SB: How have you inspired or mentored others?
JR: I feel that it is my role to mentor my senior team. No hospital president can be successful by him or herself. They need a strong team underneath them, so that is where I have an obligation to my team members to help them grow and be successful.
SB: Tell us about your approach to leadership.
JR: To be a good leader I need to be available,visible, transparent, and communicate well and often. I have learned that you really can’t over-communicate. You need to be present, truthful, and authentic. If people think that you aren’t authentic, they will discount you as a leader. You have to figure out a way to inspire your employees, so that they can get behind the organization.
SB: What do you look for when you hire?
JR: I hire for attitude, and also whether the person is a cultural fit for the organization. That is so important. I have been burned by placing too much weight on experience and not enough on attitude in the hiring process. attitude is most important. I’ve learned that you can train people for a specific skill, but it is hard to train them to have a different attitude.
SB: How do you manage your team?
JR: I use a participatory approach. I need to build a good team, and then use the team. I try to empower my team to make decisions on their own. In fact, if they come to me with a problem, then they also have to come with at least few recommended solutions. My motto is that I need problem solvers, not just problem identifiers. That has worked well, and I have built some good teams that I am very proud of.
SB: What habits do you have that contribute to your success?
JR: I try to be prepared. Before I go to a meeting, I get background information and make sure I read ahead so that I can go in prepared.
That is important.
SB: Tell me about your greatest failure or missed opportunity in your career?
JR: Sometimes I was guilty of being quick to hire, but slow to fire. Once you determine that someone is not doing their job and is not a good fit, you should not let them hang around too long. I believe that if it ever becomes easy for a boss to get rid of someone, then they probably should not be the boss. It should always be a very hard decision. It always has been for me.

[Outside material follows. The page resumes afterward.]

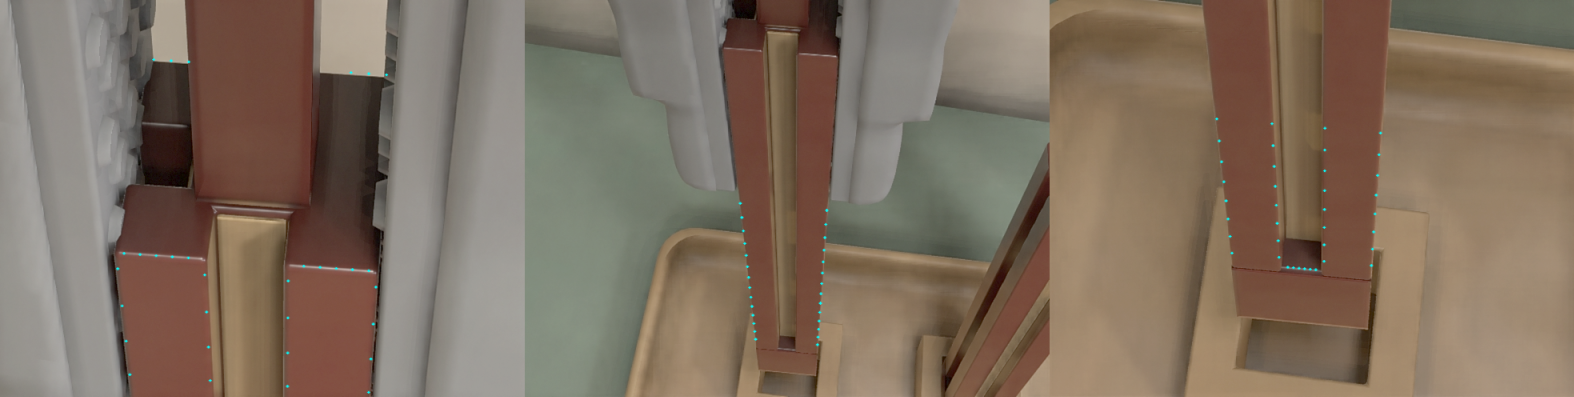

SB: What do you do in your free time?
JR: I like to run, ski, hike, and spend time with my grandkids. They live in Oneonta, and I find myself driving back there once a month to see them.

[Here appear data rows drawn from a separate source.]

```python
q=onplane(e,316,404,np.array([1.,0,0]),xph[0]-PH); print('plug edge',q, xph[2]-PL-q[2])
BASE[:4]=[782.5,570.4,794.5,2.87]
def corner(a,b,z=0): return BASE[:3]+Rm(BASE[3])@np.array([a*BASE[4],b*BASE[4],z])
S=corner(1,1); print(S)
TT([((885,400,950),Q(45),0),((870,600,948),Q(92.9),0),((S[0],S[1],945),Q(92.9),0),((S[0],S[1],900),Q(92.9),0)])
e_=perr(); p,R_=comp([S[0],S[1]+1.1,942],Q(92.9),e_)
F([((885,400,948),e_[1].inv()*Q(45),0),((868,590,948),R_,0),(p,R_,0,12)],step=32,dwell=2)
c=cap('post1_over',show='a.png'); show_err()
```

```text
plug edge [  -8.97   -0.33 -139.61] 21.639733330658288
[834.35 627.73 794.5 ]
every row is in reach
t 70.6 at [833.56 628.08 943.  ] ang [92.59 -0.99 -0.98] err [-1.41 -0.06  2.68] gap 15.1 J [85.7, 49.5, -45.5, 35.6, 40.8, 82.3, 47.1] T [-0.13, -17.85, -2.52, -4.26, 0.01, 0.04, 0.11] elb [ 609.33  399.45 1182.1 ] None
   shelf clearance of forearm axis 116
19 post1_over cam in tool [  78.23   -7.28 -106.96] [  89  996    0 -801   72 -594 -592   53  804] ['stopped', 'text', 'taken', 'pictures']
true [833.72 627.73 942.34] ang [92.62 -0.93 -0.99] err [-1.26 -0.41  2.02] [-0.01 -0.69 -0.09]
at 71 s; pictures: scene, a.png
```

SB: If you could have dinner and spend an evening with any well-known person, living or dead, who would you choose and why?

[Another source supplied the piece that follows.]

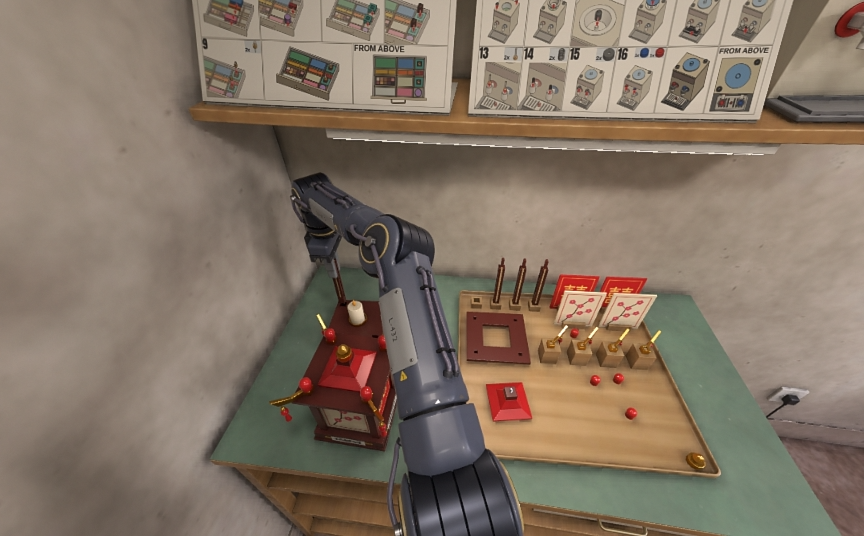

JR: Barack Obama. I always thought he was a cool person and a great leader. In my field, he had some important achievements. When he passed the Affordable Care Act in 2010 there were 47 million people in this country who did not have health insurance. Today that number has been decreased by over 20 million. Lots of people criticize the Affordable Care Act, and I will admit that it’s not perfect. But its fundamental underpinning was to try to make sure everybody in this country can see a doctor when they need to, and that was the right goal. I commend him for trying to do that.
SB: What inspires you?
JR: In my career it is addressing challenges and making sure rural communities have health care. That’s why I like my work. What inspires me personally is seeing my children and grandchildren be happy and
successful.
SB: How would you like to be remembered?
JR: I would like to be remembered as someone who helped to improve health care in the communities where I served. Both Oneonta and Elizabethtown/Ticonderoga are essentially rural communities. Maintaining health care in rural communities is becoming increasingly difficult. Yet the people who live there certainly need health care and are entitled to it. I hope I can be remembered as someone who was sensitive to the needs of rural communities and who helped to maintain healthcare there.